Aurion Biotech has announced positive topline results from its Phase 1/2 CLARA clinical trial evaluating AURN001 for corneal edema secondary to corneal endothelial dysfunction. The trial demonstrated statistically significant improvements in visual acuity and corneal thickness, suggesting a potential new treatment option for this sight-threatening condition.
The CLARA trial (NCT06041256) was a randomized, multi-center, double-masked study conducted in the U.S. and Canada. It included 97 participants randomized across five treatment arms to evaluate the safety, tolerability, and efficacy of AURN001. The treatment arms included varying doses of corneal endothelial cells (neltependocel) combined with a rho kinase inhibitor (Y-27632), corneal endothelial cells alone, and the rho kinase inhibitor alone.
Key Findings from the CLARA Trial
The primary endpoint of the trial was the proportion of responders achieving a ≥15-letter improvement (≥3-line gain) in best-corrected visual acuity (BCVA) at 6 months. The high-dose AURN001 arm (1.0 × 10⁶ neltependocel + 100 μM Y-27632) showed that 50% of patients achieved this improvement (p=0.020), compared to 14.3% in the Y-27632-only arm. Key secondary endpoints, including change in BCVA and central corneal thickness (CCT) at 6 months, also demonstrated statistically significant improvements in the high-dose AURN001 arm (p=0.002 and p=0.012, respectively) compared to the Y-27632-only arm.
According to Aurion Biotech, a dose-dependent response was observed across the three AURN001 treatment arms. The mean age across all groups was 71.4 years, with 55% of participants being female. Mean baseline BCVA was 53.5 letters (approximately 20/85 Snellen), and mean CCT was 676.6 microns.
Addressing Unmet Needs in Corneal Edema Treatment
Corneal endothelial dysfunction affects millions worldwide. When corneal endothelial cells die or degrade, they do not regenerate in vivo, leading to corneal edema and vision loss. Current treatment options, such as corneal transplants, are complex, invasive, and limited by donor tissue availability. It is estimated that there is only one healthy donor cornea for every 70 diseased eyes, highlighting a significant unmet need for minimally invasive, effective therapies that are not restricted by donor supply.
Dr. Zaina Al-Mohtaseb, a cataract, refractive, & cornea surgeon with Whitsett Vision Group, noted that current treatments like Descemet membrane endothelial keratoplasty (DMEK) involve challenging post-operative care and carry risks such as the need for additional procedures.

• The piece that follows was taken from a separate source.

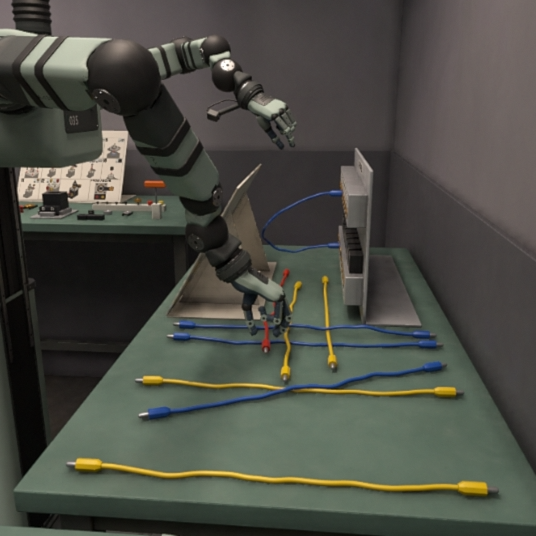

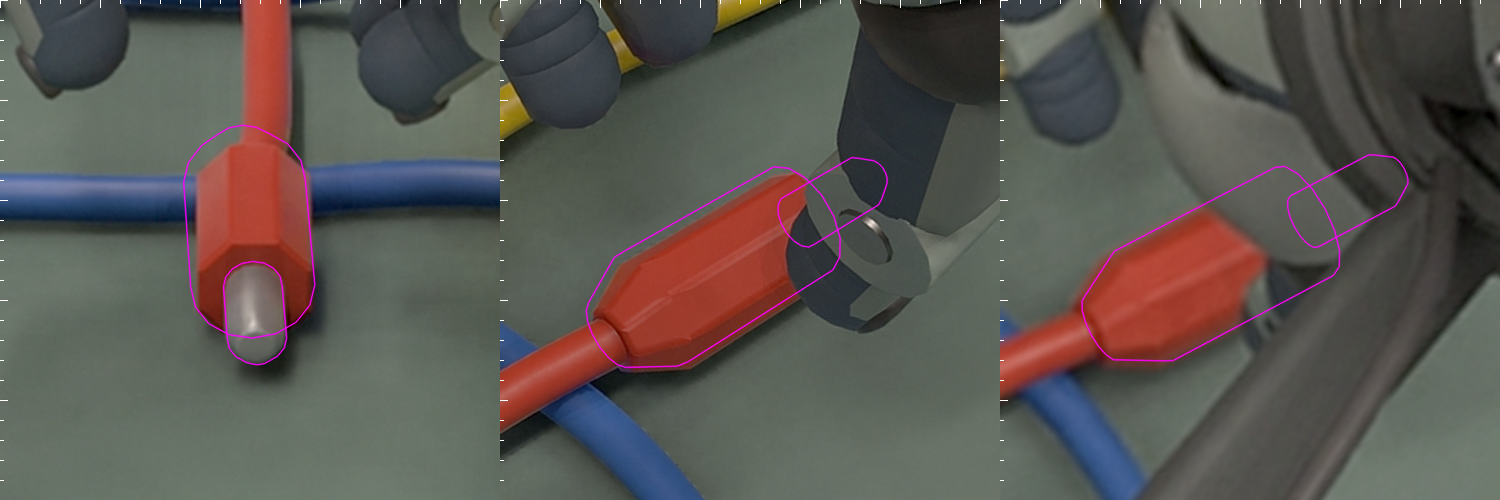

AURN001 significantly reduces patient burden, requiring minimal post-operative positioning and offering a simpler recovery.
Safety and Future Directions
All treatment arms demonstrated favorable safety profiles, with no dose-dependent trends in adverse events (AEs). No ocular serious adverse events (SAEs) were reported. The most frequently reported ocular treatment-emergent adverse events (TEAEs) were ocular hypertension (9.3%), conjunctival hemorrhage (5.2%), and eye pain (4.1%).
"Based on these findings, combined with the generally favorable safety profile in the CLARA trial, we look forward to advancing the high dose of AURN001 into our proposed Phase 3 pivotal trials," said Michael Goldstein, MD, MBA, president and chief medical officer of Aurion Biotech.
Aurion Biotech is also preparing to commercially launch its cell therapy in Japan under the trade name Vyznova in September 2024. The FDA has granted AURN001 both Breakthrough Therapy and Regenerative Medicine Advanced Therapy (RMAT) designations.